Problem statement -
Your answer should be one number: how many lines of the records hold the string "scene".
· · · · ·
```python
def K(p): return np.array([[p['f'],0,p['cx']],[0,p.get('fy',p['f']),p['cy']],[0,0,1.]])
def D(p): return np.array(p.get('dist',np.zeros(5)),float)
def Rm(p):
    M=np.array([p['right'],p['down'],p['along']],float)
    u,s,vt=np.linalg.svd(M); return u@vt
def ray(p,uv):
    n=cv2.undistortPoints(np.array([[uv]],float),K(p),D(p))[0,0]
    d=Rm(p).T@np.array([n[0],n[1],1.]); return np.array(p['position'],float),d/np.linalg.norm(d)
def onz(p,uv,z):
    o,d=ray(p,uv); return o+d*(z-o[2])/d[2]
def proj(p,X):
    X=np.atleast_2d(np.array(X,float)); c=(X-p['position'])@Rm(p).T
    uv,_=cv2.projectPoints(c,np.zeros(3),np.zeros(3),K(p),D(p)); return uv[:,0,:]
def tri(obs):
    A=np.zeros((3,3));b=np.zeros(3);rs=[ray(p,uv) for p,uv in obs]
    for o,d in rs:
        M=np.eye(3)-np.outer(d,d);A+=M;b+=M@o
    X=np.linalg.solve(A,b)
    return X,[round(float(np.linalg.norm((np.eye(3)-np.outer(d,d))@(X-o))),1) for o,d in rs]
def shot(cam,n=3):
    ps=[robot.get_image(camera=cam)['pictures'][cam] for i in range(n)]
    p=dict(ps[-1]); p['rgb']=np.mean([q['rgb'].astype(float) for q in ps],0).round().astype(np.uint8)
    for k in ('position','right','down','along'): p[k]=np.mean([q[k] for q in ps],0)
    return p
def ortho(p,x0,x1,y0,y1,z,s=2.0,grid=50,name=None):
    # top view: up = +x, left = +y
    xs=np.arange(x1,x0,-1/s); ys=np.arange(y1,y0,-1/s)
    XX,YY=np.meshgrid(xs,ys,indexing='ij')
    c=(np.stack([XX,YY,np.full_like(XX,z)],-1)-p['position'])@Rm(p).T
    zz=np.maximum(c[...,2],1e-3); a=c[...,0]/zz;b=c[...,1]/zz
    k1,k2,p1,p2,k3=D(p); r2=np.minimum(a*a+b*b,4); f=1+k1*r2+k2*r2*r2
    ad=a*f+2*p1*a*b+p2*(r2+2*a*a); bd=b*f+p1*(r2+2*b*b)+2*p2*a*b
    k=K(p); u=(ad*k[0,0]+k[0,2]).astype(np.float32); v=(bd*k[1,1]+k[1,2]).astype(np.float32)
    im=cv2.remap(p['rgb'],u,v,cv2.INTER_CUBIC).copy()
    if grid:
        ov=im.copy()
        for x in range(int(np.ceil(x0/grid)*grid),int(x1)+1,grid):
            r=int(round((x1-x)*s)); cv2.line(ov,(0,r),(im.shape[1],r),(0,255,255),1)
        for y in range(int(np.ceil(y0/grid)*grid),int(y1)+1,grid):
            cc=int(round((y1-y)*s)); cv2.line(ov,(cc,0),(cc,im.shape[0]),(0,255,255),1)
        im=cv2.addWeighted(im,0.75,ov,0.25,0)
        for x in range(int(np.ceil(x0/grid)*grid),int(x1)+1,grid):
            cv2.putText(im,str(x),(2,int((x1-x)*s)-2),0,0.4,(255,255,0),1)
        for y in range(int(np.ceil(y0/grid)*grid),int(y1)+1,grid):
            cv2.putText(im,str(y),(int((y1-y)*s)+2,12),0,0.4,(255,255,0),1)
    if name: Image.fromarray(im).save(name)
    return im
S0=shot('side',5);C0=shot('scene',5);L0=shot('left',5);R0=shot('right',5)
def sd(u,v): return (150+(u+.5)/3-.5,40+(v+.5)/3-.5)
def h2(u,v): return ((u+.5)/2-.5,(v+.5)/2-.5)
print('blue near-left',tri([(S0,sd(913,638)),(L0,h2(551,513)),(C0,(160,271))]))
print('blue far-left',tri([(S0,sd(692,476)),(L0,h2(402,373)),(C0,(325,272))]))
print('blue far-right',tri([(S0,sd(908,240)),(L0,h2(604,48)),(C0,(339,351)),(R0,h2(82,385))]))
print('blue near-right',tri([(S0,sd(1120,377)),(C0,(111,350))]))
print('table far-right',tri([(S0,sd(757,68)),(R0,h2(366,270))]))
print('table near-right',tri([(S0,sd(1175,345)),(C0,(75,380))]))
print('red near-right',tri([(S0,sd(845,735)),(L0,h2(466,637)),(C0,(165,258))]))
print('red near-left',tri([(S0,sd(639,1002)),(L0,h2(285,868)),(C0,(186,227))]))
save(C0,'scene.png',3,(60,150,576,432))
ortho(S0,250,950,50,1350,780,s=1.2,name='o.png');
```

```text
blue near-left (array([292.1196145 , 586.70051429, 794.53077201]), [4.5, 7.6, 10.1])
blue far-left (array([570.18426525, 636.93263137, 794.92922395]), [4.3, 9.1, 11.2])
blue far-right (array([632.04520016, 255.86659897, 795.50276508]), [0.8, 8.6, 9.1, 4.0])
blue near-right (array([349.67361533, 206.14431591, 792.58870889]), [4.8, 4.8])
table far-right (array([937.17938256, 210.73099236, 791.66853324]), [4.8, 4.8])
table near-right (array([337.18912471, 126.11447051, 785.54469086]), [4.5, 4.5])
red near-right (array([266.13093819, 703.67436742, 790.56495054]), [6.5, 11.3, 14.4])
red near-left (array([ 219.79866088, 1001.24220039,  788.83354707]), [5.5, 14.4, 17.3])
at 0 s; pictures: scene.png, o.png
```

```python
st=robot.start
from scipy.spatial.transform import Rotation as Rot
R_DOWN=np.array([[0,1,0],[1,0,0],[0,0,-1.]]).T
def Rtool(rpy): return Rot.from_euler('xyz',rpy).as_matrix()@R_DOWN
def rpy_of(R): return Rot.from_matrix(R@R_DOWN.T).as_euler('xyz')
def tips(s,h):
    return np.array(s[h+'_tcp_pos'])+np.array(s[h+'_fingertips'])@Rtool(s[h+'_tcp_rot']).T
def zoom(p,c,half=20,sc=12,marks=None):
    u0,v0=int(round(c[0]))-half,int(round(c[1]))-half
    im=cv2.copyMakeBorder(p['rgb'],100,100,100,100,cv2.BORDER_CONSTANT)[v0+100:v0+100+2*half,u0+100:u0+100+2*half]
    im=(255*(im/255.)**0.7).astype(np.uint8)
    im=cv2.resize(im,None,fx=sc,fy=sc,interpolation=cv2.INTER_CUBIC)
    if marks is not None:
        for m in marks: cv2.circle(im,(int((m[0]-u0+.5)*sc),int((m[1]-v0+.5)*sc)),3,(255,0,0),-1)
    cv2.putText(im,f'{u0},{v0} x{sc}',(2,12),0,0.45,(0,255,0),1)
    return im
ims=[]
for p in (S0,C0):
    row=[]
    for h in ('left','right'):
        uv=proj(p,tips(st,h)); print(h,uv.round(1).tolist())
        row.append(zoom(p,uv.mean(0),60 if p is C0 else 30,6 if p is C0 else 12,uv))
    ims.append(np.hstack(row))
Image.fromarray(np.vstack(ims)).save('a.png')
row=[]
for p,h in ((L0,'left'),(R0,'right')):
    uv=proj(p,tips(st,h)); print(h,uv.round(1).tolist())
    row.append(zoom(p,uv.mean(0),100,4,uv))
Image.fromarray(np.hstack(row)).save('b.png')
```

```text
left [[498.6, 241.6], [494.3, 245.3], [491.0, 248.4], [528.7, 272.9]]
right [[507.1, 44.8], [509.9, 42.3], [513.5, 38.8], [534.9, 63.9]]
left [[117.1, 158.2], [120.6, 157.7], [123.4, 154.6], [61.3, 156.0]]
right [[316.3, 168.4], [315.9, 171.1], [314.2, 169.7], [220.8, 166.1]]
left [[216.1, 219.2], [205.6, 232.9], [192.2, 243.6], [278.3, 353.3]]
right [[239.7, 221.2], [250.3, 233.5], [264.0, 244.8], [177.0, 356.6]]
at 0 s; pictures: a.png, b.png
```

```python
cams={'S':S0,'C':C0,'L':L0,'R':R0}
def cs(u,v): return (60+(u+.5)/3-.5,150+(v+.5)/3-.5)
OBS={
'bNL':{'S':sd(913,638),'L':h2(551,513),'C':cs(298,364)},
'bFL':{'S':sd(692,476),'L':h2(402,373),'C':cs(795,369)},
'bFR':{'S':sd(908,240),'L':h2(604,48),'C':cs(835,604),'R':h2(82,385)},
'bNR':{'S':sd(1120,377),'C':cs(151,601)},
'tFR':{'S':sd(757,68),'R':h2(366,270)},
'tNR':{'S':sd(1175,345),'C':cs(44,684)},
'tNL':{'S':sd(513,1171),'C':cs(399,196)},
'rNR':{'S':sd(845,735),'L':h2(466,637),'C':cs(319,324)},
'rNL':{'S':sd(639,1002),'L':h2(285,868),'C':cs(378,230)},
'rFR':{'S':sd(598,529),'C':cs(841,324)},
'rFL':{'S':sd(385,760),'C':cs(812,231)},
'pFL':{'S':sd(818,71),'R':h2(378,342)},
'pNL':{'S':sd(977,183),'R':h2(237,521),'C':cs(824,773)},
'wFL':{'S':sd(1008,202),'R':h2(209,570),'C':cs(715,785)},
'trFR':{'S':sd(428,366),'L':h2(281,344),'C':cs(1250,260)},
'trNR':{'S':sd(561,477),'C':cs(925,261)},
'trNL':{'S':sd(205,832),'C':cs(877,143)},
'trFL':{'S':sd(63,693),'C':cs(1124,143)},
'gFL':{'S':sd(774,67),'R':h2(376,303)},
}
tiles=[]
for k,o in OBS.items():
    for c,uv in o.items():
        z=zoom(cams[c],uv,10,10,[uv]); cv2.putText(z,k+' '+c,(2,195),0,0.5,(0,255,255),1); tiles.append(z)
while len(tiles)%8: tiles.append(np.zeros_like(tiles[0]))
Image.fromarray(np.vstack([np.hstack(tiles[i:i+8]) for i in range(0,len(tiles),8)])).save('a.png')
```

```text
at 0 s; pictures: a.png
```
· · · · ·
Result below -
3